I'm having a really hard time too, I noticed that I'm usually thinking negative thoughts about who I am or what I look like when I pick. I am relieved to see that most people have bad childhood experiences or trauma that are the "root" cause of this compulsion. I never knew anyone else did this but me (What a freak!) I would tell myself. But now that I know other people are struggling with this too, I actually have a little hope that maybe I can quit, someday?
picker247
January 27, 2012
I can't quit! I've been doing this off/on since I was 10. I had no idea that anyone else suffered with this until I saw a show on t.v. about a woman that had "CSP". I about fell out! I wasn't alone, and this was a condition that other people actually battled with.
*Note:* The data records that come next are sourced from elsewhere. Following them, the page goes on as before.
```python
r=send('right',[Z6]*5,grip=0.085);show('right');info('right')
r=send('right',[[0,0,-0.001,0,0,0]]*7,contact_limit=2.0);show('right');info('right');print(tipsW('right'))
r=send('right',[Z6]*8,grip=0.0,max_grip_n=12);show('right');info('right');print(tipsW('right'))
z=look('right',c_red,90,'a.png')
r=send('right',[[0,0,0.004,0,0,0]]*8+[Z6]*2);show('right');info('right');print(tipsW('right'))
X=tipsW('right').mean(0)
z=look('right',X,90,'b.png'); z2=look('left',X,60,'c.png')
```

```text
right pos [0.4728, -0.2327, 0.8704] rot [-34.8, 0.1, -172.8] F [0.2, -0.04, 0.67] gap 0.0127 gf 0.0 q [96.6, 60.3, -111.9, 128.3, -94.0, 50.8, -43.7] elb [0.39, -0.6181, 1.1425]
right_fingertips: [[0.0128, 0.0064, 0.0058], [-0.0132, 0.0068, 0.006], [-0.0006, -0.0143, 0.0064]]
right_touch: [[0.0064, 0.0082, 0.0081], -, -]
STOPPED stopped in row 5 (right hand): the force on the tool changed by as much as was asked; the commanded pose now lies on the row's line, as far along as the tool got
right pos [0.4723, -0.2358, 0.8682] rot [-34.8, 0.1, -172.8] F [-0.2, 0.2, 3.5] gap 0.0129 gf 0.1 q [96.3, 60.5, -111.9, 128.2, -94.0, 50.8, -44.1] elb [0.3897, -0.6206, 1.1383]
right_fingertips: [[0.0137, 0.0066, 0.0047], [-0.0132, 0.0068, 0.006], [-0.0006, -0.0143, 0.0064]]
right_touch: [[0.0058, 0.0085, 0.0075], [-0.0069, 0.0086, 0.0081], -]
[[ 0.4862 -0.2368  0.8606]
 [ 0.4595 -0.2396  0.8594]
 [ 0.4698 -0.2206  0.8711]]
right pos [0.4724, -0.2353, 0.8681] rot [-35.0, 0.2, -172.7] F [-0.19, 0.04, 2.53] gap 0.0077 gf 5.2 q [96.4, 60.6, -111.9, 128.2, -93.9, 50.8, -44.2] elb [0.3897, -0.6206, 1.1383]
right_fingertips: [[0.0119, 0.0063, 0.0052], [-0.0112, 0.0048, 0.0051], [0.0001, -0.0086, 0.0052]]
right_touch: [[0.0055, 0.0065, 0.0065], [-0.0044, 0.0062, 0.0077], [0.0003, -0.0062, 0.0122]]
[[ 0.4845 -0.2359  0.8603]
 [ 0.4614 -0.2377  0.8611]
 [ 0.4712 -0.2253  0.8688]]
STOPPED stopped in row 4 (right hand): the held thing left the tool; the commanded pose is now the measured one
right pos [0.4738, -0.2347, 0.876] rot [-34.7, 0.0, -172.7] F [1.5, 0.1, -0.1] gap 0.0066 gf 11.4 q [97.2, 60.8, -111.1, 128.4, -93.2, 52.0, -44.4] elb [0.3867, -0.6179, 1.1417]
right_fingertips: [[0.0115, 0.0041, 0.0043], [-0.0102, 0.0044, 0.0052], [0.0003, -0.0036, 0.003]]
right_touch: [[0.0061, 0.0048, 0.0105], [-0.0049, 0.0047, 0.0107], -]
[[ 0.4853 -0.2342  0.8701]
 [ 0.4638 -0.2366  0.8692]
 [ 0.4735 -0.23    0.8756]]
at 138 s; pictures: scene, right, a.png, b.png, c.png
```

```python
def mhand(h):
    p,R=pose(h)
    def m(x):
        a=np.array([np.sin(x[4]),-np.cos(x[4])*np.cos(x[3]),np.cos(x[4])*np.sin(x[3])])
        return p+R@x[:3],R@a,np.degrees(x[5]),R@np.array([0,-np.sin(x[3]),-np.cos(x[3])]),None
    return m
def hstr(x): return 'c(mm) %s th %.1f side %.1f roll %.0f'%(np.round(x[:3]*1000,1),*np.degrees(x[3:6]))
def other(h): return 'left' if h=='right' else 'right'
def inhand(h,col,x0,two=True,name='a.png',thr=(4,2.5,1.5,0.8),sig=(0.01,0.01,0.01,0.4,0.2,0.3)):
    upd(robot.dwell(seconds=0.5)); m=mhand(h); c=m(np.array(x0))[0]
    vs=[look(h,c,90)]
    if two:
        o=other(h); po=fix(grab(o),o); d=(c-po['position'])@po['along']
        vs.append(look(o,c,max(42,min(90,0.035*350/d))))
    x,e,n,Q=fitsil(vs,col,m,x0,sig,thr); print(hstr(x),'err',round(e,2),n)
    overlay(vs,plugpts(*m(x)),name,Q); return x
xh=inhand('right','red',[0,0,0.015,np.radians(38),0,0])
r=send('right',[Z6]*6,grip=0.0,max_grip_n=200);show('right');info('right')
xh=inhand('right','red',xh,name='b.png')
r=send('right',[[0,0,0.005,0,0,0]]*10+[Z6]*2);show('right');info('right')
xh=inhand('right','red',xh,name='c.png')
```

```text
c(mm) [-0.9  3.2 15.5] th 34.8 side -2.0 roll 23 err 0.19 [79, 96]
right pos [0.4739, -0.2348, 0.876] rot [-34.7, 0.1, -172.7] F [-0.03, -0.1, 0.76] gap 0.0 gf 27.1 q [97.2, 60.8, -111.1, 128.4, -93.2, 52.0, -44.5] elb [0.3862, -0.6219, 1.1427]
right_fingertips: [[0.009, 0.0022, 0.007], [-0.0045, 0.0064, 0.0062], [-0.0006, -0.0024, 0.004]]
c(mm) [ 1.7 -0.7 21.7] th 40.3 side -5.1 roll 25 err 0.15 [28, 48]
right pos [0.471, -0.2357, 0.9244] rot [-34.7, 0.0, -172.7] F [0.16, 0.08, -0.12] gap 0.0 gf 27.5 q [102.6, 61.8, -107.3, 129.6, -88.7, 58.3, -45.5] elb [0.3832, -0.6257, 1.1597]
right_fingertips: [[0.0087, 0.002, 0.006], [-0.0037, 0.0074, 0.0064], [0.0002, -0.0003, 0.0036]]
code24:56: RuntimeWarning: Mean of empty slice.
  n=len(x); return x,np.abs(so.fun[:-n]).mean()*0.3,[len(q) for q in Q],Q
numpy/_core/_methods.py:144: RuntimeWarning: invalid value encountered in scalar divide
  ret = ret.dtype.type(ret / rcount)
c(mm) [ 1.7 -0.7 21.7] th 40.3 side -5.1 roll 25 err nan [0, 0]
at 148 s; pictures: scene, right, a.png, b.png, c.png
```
All my life I have felt wierd about this and ashamed, now I'm starting to think that it's not all my fault. I am going through a particularly bad time right now (with my picking) and in other areas of my life. I have a surgery sceduled in a couple of days and I have been trying for a month to stop or slow down my picking because I'm embarassed of nurses, doctors, and relatives to see what I have done to my body. The picking is usually just on my buttocks and on the back of my thighs and back-so that I can hide it with my clothes, but now it's on my ankles, calves, knees, front of my thighs, belly, breasts, shoulders, elbows, forearms, face, chin-absolutely everywhere-and it's starting to make me not want to leave my house. It's winter right now, so I can get away with jackets/pants and makeup, but what am I to do when spring gets here, and summer? How can I stop for those seasons if I can't stop for surgery? I used to just pick at home, alone, or in bed. Now I pick in the middle of the store, while I'm driving, in waiting rooms, taking the dog for a walk-I've got to stop!